民主党の主導する高速道路値下げ、無料化の弊害として反対派に挙げられるのは、だいたい以下の三つである。まあ、だいたい東京中心のマスコミや自民党側が俗耳に分かりやすいように挙げているものは以上である。

第一は渋滞が激化するという議論である。
第二はCO2の排出量が増えて地球温暖化が進むという議論である。
第三は公共交通の衰退が進むという議論であり、最も端的にはカーフェリー業界の猛烈な反対がある。

第一の反対については、
「首都圏近郊など渋滞が予想される区間は無料化しない。(逆に首都高の距離制移行のように値上げする)」
という民主党の主張、マニフェストを読んでいない党派的な反対(GWやお盆正月の繁忙期対策も、他のETC割引の交通量誘導政策も何もないに等しい無計画な麻生政権の高速1000円政策の方がもっと愚策)だし、第二の反対論は、とっくにクルマ社会となった地方の交通の現状(高速道路か公共交通機関かでなく、高く誰も乗らない高速と渋滞する一般道の二択)を知らない東京マスコミ偏向の一環であるか、サービス向上を怠る(というより国鉄民営化間もない20年前のサービス水準から退歩を続けるばかりの)JR各社や航空会社など既存の利権、規制を優先して、地域経済や国民の交通利便性を否定する悪しき日本の縮図に過ぎない。
まあ詳しくは触れないが、反対派はドイツやイタリア、イギリスあたりを(鉄道・ローカルバスとレンタカーの二方面作戦で)個人旅行して見ればいい。アメリカだと大都市近郊以外は国内線飛行機とレンタカーの併用となろうが。

今回は第三の論点を中心に触れようと思う。
だいたい、燃油高や高速値下げで経営危機になり、路線廃止に追い込まれた長距離フェリーの航路は存在するのであろうか?
実例がほとんどなければ、オオカミ少年(本当は苦しくはないのに、苦しいと大騒ぎして援助を求める)と言わざるをえない。
最大手のフェリーマニアサイトのFerry Cruisingなどの主張は業界に過剰に与するものではなかろうか?
普段から車庫などの取材で既存の大手バス会社に便宜を被っているバスマニア雑誌が既存の正規の高速バスの問題に目をつぶり、ツアーバスを罵倒する様子にもにている。

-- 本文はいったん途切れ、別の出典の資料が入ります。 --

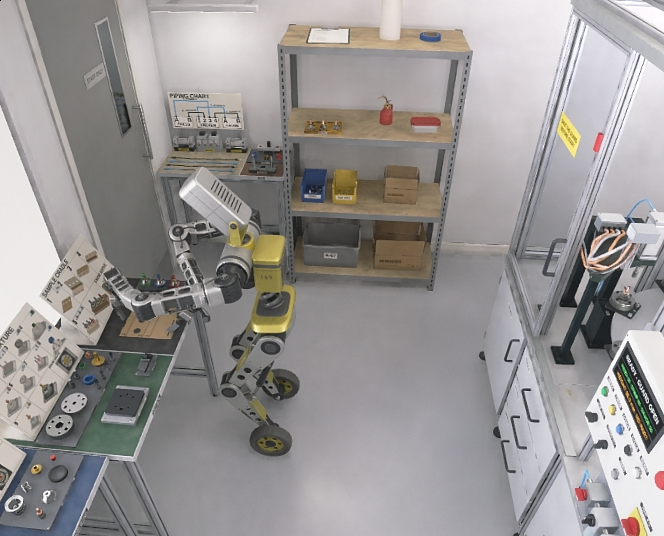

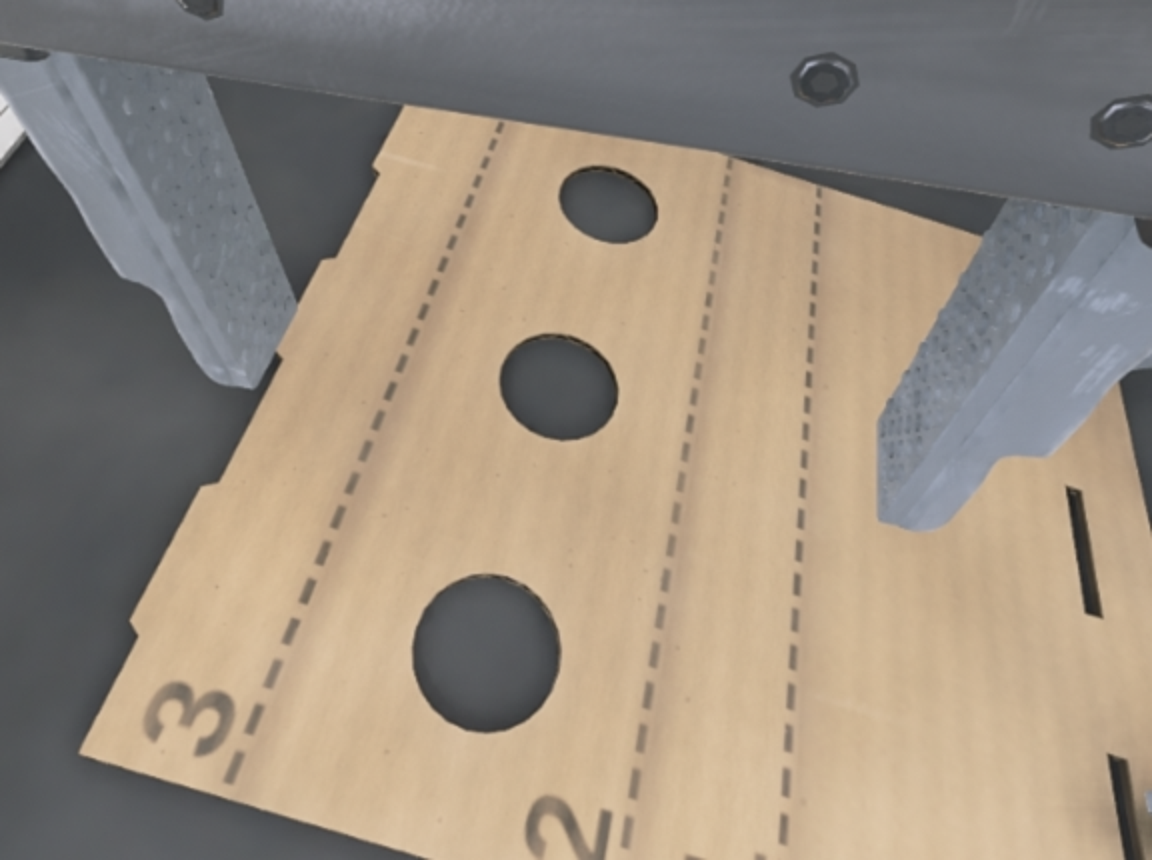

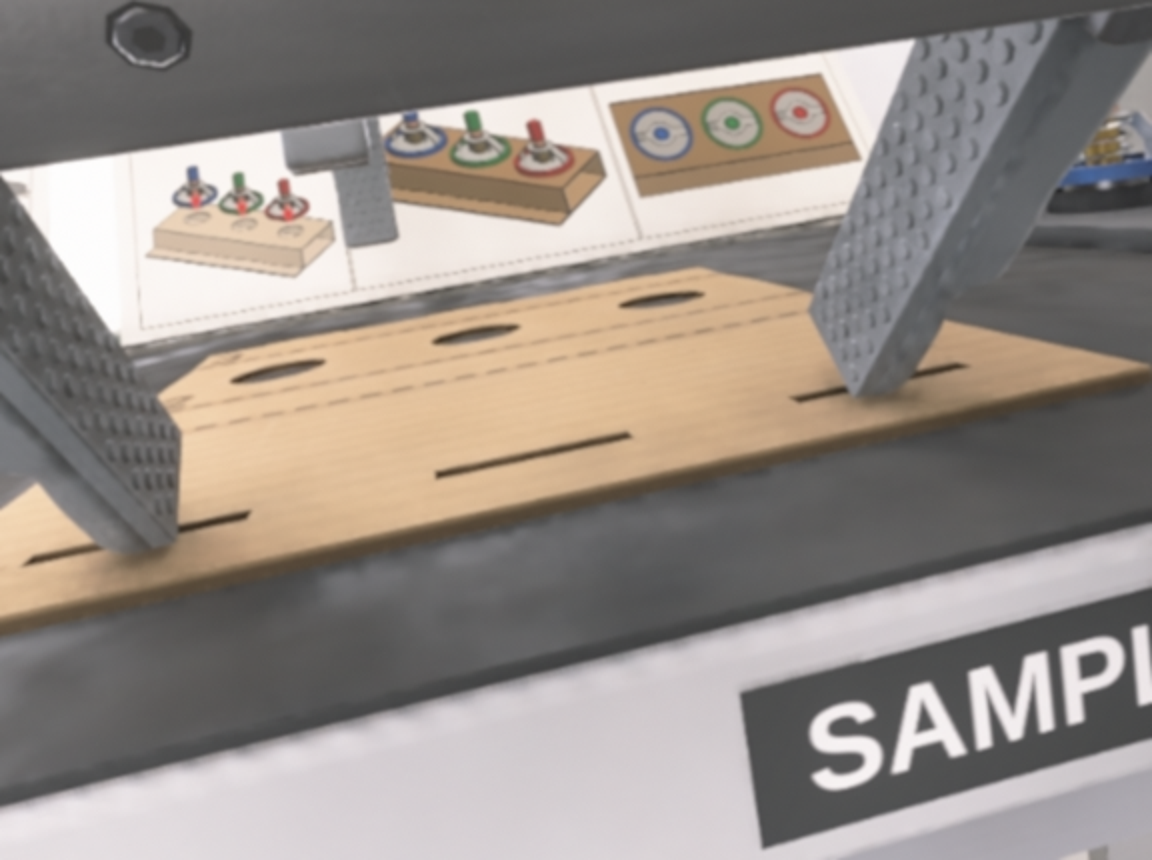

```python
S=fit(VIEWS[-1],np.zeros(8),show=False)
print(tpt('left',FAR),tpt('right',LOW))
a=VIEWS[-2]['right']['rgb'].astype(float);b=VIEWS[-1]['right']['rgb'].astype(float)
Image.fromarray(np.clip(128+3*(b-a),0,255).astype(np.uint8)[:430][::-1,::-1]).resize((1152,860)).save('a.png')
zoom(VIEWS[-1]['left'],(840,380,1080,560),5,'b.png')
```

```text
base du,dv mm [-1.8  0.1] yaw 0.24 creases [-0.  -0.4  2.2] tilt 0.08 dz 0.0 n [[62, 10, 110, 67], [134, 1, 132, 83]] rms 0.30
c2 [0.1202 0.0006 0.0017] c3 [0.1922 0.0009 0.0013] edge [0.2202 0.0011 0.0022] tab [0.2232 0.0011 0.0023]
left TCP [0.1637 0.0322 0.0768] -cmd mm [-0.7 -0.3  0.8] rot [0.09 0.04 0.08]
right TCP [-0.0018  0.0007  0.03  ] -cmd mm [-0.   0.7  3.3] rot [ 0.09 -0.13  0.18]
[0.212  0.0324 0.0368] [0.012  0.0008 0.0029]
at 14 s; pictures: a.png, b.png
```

なお、ここでは宇高国道フェリーやタコフェリー、2時間程度の離島航路を短距離フェリーと定義し、関西から四国(高知、松山など)への航路を中距離と定義する。

ここ十年のスパンで見れば、長距離フェリーの航路が半減に近いのは事実だ。
90年代後半の現状を見れば、一番悲惨なのは首都圏発着の航路であろう。東京港からは「クルーズフェリー」を呼称した釧路行きの近海郵船、東京~紀伊勝浦~高知のブルーハイウェイ(名前は変更を重ねる)、川崎~宮崎の日本カーフェリー(同)など1970年代以来の長距離航路があっという間に2004年までに姿を消した。
苫小牧方面の商船三井フェリー(旧ブルーハイウェィ)は大洗発にして、東日本フェリーと統合して発展的解消を遂げたと解釈はしても、首都圏発のフェリーの壊滅は否定しがたい。
残るのは、RORO船におまけに客を乗せているような東京~徳島~北九州のオーシャン東九フェリーくらいだ。船内サービスはなきに等しい。フェリーマニア以外で存在を知っているのは徳島県民くらいしかいないマイナー航路だ。
久里浜~大分のシャトルハイウェーは2004年~2006年の間に原油高騰で短命に終わったが、老朽船を高速で酷使し、船内設備の多くを封印して運航していた実情を見れば、航路廃止の要因は周囲の経営環境というより、零細な経営基盤にあると見たほうが良かろう。
博多~直江津~室蘭や太平洋航路など、多くの長距離フェリーを持っていた東日本フェリーは経営破綻に追い込まれ、津軽海峡の航路しか残らなかった。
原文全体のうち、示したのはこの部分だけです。